Tech making a big impact by playing a key part in reviving manufacturing is a powerful message that can explode myths and go beyond metro-elite cliches.
AI needs a strong manufacturing sector. A manufacturing revival also needs advances in AI. The importance of AI to manufacturing revival is a key message for the tech sector to communicate.
Afterword. More musings on tech optimism
Thanks for all of the great feedback into the recent Substacks on techno-optimism and five reasons to be optimistic about AI, jobs and skills. I’m keen to come back to both subjects in more detail over the next few weeks, but there were a few things that I’ve listened to and read over the past few weeks that provide an interesting angle into the techno-optimism discussion.
The first was Ezra Klein, who said on his podcast that when people describe him as a tech-optimist, his response is always that he is a “political realist”, meaning that most of the priorities of progressives can only be achieved via technology.

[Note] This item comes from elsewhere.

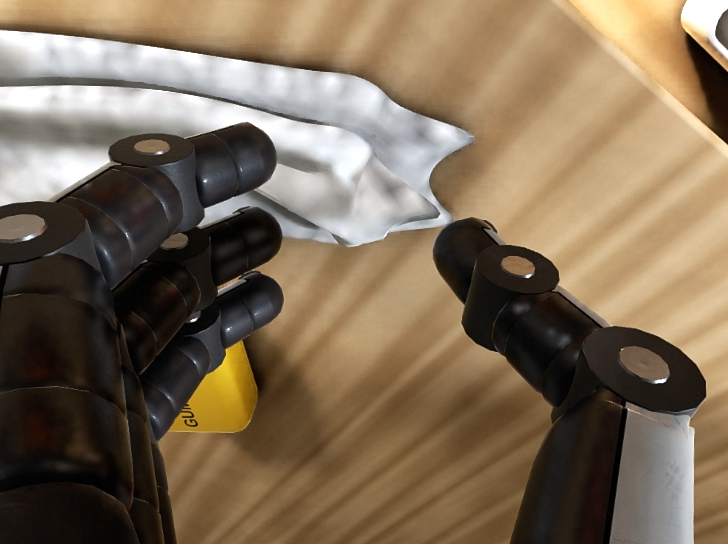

This is an interesting thought about tech-optimists moving focus and messaging from the perils of technology from its promise. This case was also made by former Prime Minister, Tony Blair, who correctly made the case that the only way for the UK to prosper is by fully embracing the promise of technology and AI.
The second techno-optimist point was about Margaret Thatcher, a politician I’d never previously thought of as a techno-optimist. I’m reading Dominic Sandbrook’s excellent Who Dares Wins, which is the latest in his tremendous series of British post-war histories. In the book, Sandbrook talks about Thatcher’s zeal for ensuring that the UK made the most of the opportunities of the microchip, arguing that “we must be way up front in the new industries… for new technologies bring new opportunities as well.” This involved, in 1981 appointing Kenneth Baker as Minister for Information Technology, getting computers in schools and having a prime-time BBC programme based on learning computer skills, which gained over 7 million viewers. One of Baker’s first acts after being appointed IT Minister was to describe fears of the microchip leading to job losses as “absolute balls”. The poster child of this wave of British techno-optimism was Acorn computers, which is sadly now defunct but was amongst the first to make the personal computer in the home a reality and lives on, with its joint-venture with Apple that launched in 1990 now known as ARM.
Klein and Mrs Thatcher are a useful reminder that tech optimists can come from across the political spectrum. Something that unites optimists across the spectrum today is a belief in the importance of manufacturing. And nothing will be more important than technological advance to ensuring a manufacturing resurgence.